The United States has maintained a military presence on Saudi soil since the 1991 Gulf War, when Saudi Arabia was the staging ground for the coalition that evicted Iraq from Kuwait.

In recent months, U.S.-Saudi relations worsened further over Riyadh's refusal to let Washington use its soil to launch attacks to topple Iraqi President Saddam Hussein. Washington was forced to develop an alternative command-and-control center at Al-Udeid air base in Qatar and spent millions of dollars to make it operational in just a few months time.

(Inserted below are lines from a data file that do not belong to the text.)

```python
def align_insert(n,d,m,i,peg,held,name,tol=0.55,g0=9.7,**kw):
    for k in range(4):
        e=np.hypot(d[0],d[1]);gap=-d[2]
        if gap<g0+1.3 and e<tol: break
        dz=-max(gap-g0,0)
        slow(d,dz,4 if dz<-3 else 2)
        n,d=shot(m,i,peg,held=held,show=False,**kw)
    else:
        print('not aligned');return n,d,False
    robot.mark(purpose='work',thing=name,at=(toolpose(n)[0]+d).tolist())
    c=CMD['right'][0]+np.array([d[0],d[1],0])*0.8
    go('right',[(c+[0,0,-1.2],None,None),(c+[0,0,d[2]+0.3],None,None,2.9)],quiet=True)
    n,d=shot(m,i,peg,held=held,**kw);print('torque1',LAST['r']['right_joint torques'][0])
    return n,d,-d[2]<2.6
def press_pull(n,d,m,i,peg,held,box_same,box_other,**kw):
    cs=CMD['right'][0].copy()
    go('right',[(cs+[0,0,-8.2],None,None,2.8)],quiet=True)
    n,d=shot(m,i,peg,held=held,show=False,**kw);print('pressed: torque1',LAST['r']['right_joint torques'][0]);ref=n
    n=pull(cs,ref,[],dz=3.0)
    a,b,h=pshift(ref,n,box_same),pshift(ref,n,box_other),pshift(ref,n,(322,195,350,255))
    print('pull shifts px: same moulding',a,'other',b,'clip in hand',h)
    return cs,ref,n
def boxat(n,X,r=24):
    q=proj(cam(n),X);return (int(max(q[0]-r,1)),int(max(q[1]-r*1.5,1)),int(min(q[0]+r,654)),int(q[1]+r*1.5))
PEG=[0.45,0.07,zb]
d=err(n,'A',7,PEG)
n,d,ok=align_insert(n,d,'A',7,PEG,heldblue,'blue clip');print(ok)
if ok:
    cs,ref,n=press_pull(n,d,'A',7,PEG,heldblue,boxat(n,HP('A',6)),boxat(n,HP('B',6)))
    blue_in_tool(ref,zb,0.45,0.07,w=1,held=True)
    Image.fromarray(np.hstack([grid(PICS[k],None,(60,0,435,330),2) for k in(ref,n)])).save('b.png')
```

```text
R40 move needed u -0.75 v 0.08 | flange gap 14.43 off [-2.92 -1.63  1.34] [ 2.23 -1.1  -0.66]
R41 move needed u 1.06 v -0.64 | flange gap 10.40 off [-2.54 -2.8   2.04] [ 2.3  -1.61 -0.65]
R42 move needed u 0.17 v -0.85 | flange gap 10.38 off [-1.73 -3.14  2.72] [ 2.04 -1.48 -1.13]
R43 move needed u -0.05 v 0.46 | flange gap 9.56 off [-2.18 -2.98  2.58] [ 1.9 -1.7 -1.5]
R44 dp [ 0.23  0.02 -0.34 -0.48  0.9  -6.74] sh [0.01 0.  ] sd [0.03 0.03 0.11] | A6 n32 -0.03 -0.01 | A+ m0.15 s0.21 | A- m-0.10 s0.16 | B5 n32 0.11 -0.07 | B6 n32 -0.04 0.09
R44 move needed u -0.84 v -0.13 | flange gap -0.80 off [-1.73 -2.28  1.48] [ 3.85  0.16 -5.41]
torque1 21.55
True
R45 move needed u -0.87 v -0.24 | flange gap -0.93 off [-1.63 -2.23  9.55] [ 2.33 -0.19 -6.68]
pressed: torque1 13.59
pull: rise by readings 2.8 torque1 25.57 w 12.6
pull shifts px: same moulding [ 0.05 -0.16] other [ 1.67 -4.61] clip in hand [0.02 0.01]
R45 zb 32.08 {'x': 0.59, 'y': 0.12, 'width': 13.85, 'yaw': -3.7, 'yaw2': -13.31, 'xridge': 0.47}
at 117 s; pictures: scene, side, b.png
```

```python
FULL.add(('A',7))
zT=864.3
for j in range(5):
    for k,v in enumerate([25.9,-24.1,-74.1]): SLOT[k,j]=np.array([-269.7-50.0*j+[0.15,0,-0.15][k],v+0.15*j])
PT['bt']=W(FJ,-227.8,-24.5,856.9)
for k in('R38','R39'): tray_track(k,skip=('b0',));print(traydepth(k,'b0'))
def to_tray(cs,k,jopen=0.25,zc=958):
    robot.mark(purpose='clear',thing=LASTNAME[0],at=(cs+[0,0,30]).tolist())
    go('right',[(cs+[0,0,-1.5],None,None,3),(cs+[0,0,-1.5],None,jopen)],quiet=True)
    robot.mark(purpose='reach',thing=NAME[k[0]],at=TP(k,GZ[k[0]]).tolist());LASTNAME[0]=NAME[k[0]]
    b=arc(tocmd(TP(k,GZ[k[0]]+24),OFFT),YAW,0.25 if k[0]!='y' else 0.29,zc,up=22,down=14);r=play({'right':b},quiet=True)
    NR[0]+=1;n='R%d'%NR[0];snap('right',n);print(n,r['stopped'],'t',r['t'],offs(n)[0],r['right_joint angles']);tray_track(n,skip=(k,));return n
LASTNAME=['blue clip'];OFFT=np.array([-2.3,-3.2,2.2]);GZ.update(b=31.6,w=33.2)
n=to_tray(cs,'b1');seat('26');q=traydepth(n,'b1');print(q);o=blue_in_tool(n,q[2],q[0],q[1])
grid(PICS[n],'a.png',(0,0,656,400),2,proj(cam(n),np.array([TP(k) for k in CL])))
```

Brooks said that the Qatar air base now offers the United States a more stable home in the region: "Qatar is perfectly [suitable], the geography is just as good, the convenience is just as good, you've got a great sea port, the whole regime is much more supportive, there are not that many folk living in Qatar for starters. You haven't got a huge mass [as people.] And you haven't got all the Muslim dimension of Medina and all that, which basically makes it more difficult to be in Saudi Arabia."

The analyst says that U.S. military personnel and contractors will now retain a residual presence at the Prince Sultan air base to keep it in operational shape should a new regional crisis encourage Washington to seek to use it again.

But, for now, U.S. officials are stressing that they have already moved to Qatar and that -- as far as Washington and Riyadh are concerned -- the problem of U.S. troops in Saudi Arabia is solved.

U.S. Navy Rear Admiral Dave Nichols told reporters traveling with Rumsfeld that "we have already switched, as of yesterday [to Qatar] " and that the bulk of U.S. forces in Saudi Arabia should be out within the next few months.

He said that the Combined Air Operations Center at Prince Sultan would remain wired but that most of its computers would be moved to the neighboring emirate and that "we want to be fully out of here by the end of summer."